Die Klage wird abgewiesen.
- 2.
Die Kosten des Verfahrens werden dem Kläger auferlegt.
- 3.
Das Urteil wird für vorläufig vollstreckbar ohne Sicherheitsleistung erklärt. Der Kläger darf die Vollstreckung durch Sicherheitsleistung in Höhe von 110 Prozent des auf Grund des Urteils vollstreckbaren Betrages abwenden, wenn nicht der Beklagte vor der Vollstreckung Sicherheit in Höhe von 110 Prozent des jeweils zu vollstreckenden Betrages leistet.
1
Tatbestand:
2Der Kläger stand im Polizeivollzugsdienst des beklagten Landes und war beim Landrat des Kreises O. tätig.

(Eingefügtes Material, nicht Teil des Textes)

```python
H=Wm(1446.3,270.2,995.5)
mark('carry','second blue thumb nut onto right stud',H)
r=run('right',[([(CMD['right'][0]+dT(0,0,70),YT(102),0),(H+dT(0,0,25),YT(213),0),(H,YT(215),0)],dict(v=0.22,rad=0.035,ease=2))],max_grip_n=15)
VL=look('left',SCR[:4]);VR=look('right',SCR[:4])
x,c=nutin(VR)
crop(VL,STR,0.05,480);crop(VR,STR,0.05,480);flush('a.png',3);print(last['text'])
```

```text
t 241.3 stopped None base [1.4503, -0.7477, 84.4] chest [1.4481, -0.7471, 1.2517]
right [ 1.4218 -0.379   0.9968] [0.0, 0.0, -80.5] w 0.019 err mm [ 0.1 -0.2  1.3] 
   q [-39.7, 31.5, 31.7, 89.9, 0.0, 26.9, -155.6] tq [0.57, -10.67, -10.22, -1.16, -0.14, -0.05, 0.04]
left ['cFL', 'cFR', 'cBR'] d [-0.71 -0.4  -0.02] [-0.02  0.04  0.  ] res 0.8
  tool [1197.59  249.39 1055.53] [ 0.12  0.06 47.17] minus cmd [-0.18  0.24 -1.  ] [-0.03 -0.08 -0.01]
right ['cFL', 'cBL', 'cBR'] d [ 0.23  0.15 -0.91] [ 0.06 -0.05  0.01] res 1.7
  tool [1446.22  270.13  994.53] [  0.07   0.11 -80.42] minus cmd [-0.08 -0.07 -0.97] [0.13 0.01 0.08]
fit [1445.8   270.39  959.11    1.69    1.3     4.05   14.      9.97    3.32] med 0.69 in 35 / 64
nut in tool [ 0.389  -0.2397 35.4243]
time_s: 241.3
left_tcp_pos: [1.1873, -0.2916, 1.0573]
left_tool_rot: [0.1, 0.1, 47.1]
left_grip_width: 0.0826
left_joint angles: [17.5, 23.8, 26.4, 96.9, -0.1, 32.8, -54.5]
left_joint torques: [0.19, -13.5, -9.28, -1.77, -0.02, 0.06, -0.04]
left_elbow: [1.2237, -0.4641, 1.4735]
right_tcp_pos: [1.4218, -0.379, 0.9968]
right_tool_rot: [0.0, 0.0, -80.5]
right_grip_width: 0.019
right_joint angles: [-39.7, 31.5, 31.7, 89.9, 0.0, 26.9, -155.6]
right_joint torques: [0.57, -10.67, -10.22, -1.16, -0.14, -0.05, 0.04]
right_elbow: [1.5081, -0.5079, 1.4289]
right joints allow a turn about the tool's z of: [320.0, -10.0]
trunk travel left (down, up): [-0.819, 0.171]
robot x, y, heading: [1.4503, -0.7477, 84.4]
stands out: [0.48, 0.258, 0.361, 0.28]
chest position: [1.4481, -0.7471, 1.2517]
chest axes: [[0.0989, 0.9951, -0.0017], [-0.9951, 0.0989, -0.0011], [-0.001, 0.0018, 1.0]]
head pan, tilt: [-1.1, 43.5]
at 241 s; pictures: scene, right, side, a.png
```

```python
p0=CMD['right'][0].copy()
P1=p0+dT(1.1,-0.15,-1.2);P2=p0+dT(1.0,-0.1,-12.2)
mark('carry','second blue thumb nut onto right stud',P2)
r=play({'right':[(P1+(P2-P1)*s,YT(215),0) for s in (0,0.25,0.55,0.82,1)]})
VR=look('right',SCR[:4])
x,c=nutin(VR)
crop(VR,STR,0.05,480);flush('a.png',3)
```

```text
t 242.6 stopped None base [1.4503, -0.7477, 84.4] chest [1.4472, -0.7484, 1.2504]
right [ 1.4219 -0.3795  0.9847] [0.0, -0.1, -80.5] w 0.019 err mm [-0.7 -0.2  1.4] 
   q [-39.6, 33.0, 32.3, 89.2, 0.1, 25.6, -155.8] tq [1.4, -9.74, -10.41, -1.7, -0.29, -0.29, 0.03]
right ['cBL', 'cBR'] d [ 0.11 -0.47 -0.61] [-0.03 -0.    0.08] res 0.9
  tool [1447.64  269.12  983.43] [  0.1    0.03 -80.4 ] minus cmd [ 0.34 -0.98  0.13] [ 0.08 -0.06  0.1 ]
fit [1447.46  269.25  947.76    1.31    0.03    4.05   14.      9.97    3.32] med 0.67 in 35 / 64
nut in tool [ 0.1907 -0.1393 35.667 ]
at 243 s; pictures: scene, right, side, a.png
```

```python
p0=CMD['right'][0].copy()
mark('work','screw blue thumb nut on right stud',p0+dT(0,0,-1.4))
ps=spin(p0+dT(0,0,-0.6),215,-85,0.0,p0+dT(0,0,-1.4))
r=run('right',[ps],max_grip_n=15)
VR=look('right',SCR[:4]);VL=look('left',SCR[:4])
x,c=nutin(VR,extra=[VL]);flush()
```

3Im Jahr 2007 nahm der Kläger 40 Urlaubstage in Anspruch, bevor er am 08.10.2007 dienstunfähig wurde. In den folgenden Jahren konnte er wegen ununterbrochener Krankheit keinen Urlaub mehr nehmen. Mit Ablauf des 31.07.2011 wurde er in den Ruhestand versetzt.
4Unter dem 05.09.2012 beantragte der Kläger beim Beklagten die Abgeltung seines Erholungsurlaubsanspruchs.
5Mit Bescheid vom 21.03.2013 gewährte der Landrat des Kreises O. dem Kläger die Abgeltung von 20 Urlaubstagen für das Jahr 2010 und von 11,66 Urlaubstagen für das Jahr 2011. Hingegen sei der Mindesturlaub für die Jahre 2008 und 2009 am 30.06.2010 bzw. am 30.06.2011 verfallen.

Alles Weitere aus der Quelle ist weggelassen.